Ein solcher Katalog unterstützt nicht-ärztliches Personal im Delegationsverfahren, also unter Aufsicht der Ärztinnen und Ärzte, Symptome zu erkennen, einzuordnen und gesundheitliche Maßnahmen vorzuschlagen. Darüber hinaus können Patienten über ihre digitale Gesundheitsakte der Arztpraxis Zugriff auf die eigenen Gesundheitsdaten gewähren. Dort werden verschiedene Vitaldaten, die die Patienten nach Absprache mit dem behandelnden Arzt regelmäßig selbst erheben, hinterlegt und können von der Praxis abgerufen werden. Durch den Einsatz Künstlicher Intelligenz (KI) werden solche Daten durch maschinelle Algorithmen ausgewertet. Die KI bietet Behandlungsempfehlungen an, die das Praxispersonal bei der telemedizinischen Anamnese zusätzlich unterstützen. Entscheidungen über die Behandlung von Patienten bleiben jedoch nach wie vor bei den Ärzten.

Niedergelassene Ärzte entlasten

Die Studie sieht vor, dass in ausgewählten Netphener Praxen, die das Projekt unterstützen, auch erste praktische Tests zum telemedizinischen Delegationsverfahren durchgeführt werden. Das Ziel ist es zunächst, für eine Entlastung von Arztpraxen zu sorgen, indem Routinefälle rascher und unaufwändig behandelt werden können unter Einbeziehung des weitergebildeten nicht-ärztlichen Fachpersonals. Ein Beispiel dafür kann etwa ein Patient sein, der sich wegen Erkältungssymptomen von zu Hause per Videotelefonie mit seiner Hausarztpraxis in Verbindung setzt und – nach Freigabe durch den Arzt – direkt vom Praxispersonal ein elektronisches Rezept zur Behandlung des grippalen Infektes sowie eine elektronische Arbeitsunfähigkeitsbescheinigung auf digitalem Wege zugesandt bekommt. Die Mediziner werden durch dieses Verfahren entlastet und verschaffen sich durch Delegation mehr Zeit für behandlungsintensive Fälle. Sollte in der Anamnese durch das Praxispersonal festgestellt werden, dass Patienten in der Praxis vorstellig werden müssen, sind durch den auftretenden Effekt der verbesserten Patientenstromlenkung schneller Termine frei und lange Wartezeiten werden reduziert.

Zukünftig schwieriger, Ärzte zu gewinnen

Sebastian Zimmermann (CDU) hatte das Thema „eHealth“ für seine Heimatstadt Netphen in die Diskussion gebracht, nachdem das FoKoS und die LWF unter dem Dachprojekt der „Digitalen Modellregion Gesundheit Dreiländereck“ (www.dmgd.de) nach einem kommunalen Partner für die telemedizinische Delegation gesucht hatten.

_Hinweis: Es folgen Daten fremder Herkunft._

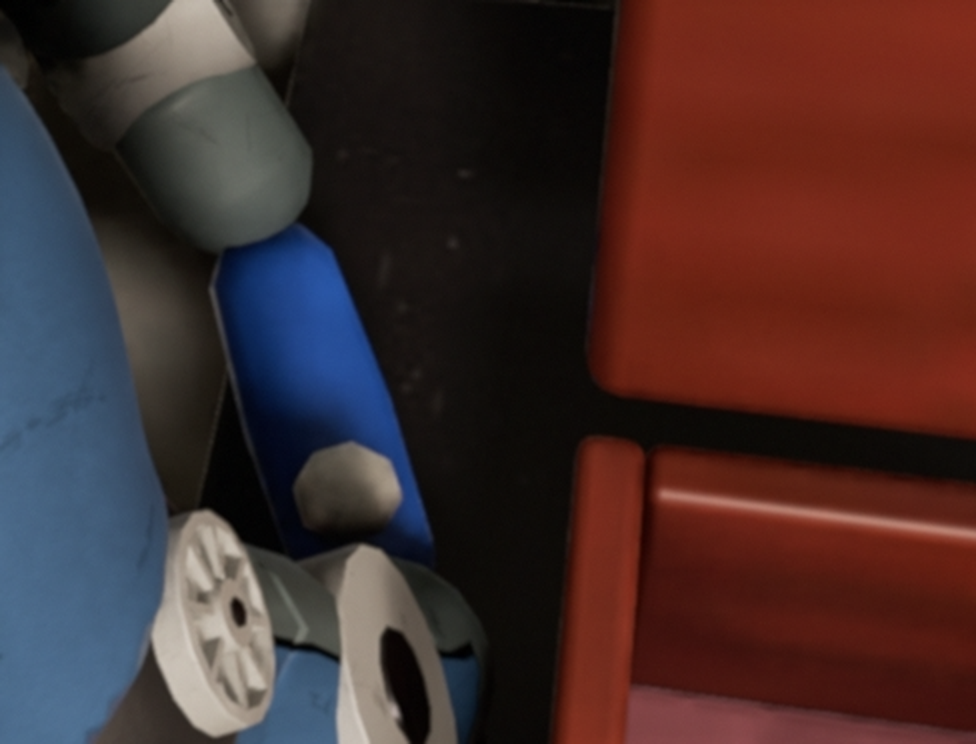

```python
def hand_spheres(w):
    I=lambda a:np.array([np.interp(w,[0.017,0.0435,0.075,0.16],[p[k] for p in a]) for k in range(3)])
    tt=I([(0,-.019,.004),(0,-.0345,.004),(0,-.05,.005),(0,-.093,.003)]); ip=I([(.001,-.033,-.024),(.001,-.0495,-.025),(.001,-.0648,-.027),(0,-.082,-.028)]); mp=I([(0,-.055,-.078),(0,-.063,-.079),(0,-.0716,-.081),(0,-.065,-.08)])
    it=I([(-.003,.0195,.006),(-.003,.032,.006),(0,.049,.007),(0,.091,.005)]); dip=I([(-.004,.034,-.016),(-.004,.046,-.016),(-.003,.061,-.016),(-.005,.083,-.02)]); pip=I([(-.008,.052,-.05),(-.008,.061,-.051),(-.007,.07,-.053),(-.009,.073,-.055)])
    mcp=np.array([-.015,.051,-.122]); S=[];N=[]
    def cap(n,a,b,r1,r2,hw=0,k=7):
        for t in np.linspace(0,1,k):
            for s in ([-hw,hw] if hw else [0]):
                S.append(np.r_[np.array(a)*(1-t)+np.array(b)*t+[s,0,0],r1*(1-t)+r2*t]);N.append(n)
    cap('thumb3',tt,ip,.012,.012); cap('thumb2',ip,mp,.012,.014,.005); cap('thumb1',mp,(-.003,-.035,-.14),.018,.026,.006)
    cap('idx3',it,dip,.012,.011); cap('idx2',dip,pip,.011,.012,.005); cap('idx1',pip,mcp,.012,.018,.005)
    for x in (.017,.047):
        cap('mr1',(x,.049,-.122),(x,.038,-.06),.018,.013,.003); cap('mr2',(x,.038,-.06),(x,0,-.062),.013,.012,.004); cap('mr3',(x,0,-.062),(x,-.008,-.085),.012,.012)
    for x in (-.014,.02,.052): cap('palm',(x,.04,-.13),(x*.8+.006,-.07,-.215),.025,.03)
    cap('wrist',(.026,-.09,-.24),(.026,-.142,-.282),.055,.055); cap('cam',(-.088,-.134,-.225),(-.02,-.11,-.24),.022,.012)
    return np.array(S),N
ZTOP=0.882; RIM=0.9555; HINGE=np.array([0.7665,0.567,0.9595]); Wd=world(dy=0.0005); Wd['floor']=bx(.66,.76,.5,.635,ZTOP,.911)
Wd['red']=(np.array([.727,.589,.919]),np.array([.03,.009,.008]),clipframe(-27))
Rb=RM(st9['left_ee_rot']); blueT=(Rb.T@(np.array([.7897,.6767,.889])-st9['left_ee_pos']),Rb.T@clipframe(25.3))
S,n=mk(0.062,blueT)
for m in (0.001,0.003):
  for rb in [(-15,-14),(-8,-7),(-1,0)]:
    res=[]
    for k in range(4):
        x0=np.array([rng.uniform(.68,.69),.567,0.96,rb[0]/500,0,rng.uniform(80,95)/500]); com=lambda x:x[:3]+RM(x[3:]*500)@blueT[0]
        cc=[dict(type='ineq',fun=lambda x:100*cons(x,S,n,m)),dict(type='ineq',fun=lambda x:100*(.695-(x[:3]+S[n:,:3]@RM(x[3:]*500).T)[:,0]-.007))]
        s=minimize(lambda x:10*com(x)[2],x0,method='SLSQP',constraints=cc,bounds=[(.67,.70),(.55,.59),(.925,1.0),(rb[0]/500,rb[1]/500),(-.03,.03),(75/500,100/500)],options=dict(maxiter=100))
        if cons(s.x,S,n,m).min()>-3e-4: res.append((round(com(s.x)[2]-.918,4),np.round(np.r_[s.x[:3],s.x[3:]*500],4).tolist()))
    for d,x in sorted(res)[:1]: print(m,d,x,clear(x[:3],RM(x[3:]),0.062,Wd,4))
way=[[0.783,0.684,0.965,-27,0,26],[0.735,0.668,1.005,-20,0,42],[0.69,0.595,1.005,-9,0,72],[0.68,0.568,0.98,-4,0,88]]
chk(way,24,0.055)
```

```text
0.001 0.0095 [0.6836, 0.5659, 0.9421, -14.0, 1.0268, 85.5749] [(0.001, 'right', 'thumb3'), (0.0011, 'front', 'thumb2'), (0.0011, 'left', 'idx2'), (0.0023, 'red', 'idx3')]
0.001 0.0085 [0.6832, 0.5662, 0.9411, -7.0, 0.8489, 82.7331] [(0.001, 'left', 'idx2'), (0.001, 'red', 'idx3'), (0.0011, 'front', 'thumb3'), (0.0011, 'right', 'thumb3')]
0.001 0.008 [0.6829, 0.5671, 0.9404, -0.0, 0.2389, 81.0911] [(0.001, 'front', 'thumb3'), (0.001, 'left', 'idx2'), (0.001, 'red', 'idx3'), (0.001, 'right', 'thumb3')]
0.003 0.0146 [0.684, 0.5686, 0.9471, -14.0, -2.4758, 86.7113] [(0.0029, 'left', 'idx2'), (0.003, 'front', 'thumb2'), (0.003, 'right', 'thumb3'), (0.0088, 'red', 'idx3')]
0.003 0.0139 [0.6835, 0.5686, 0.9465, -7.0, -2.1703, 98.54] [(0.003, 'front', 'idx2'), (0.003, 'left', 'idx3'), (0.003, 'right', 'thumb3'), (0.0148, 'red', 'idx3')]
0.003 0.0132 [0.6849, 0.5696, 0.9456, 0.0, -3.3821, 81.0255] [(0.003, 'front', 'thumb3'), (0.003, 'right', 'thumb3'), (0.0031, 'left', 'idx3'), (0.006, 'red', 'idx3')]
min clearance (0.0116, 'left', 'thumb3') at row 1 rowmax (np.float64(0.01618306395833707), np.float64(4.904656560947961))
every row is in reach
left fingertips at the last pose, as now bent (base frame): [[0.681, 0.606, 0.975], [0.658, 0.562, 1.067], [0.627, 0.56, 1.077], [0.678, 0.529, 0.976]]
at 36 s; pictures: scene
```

Zwar sei man augenblicklich medizinisch noch gut versorgt in Netphen, so Zimmermann, doch man müsse man damit rechnen, dass es zukünftig zunehmend schwieriger werde, niedergelassene Ärzte für ländliche Regionen zu gewinnen. Die dazu vorliegenden Zahlen der Kassenärztlichen Vereinigung Westfalen-Lippe seien durchaus besorgniserregend.

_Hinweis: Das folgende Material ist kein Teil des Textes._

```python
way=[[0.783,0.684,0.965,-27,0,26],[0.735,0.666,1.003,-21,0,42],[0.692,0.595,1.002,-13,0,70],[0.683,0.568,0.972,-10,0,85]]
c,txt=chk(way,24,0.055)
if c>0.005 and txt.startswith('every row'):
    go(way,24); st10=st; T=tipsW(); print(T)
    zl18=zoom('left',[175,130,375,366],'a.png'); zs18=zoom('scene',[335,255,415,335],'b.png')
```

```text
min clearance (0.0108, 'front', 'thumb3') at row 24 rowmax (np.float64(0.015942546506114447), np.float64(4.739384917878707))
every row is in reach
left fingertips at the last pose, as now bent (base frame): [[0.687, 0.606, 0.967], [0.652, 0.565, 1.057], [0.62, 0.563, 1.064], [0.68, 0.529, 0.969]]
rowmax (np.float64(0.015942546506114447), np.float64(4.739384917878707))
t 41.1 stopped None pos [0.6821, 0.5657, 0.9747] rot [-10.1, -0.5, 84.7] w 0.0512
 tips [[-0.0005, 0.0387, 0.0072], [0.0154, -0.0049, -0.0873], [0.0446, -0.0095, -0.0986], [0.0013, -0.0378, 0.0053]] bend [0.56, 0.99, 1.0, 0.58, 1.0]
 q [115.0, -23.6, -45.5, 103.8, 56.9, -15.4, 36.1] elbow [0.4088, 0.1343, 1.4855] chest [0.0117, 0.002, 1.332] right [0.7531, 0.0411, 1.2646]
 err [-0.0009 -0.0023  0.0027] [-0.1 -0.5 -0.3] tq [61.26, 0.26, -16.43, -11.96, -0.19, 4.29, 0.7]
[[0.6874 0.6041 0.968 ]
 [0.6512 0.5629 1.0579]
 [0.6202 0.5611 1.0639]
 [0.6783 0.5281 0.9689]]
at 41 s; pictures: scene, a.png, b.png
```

Ratsfraktionen halten an Umsetzung fest

Da aufgrund der aktuellen Haushaltslage der Stadt Netphen eine direkte Finanzierung über die Stadt ausgeschlossen ist, so der Netphener Bürgermeister, soll die einjährige Studie, aus welcher dann ein Entwicklungsprojekt hervorgehen soll, über Dritte finanziert werden. Zimmermann hat bereits erste Gespräch mit potentiellen Fördermittelgebern geführt. Ratsmitglied Helga Rock, Fraktionssprecherin Bündnis 90 / Die Grünen, plädierte zudem für einen symbolischen Beitrag durch die Stadt Netphen. Die Sprecher der Netphener Ratsfraktionen erklärten, man wolle an einer Umsetzung des Projektes festhalten. Dazu solle in Kürze eine schriftliche Absichtserklärung durch die Stadt erfolgen. Mit dem Delegationsmodell „eHealth First“ möchte die Stadt Netphen auch assoziierter Partner des vom FoKoS beabsichtigten Förderantrages beim Innovationsfonds des Gemeinsamen Bundesausschusses sein. Hierbei handelt es sich um die Umsetzung eines Datenmedizinkonzeptes in die Regelversorgung. Weitere Aspekte der digitalen Versorgung finden dort Berücksichtigung, u. a. der sichere Datentransfer und die KI-gestützte Datenauswertung.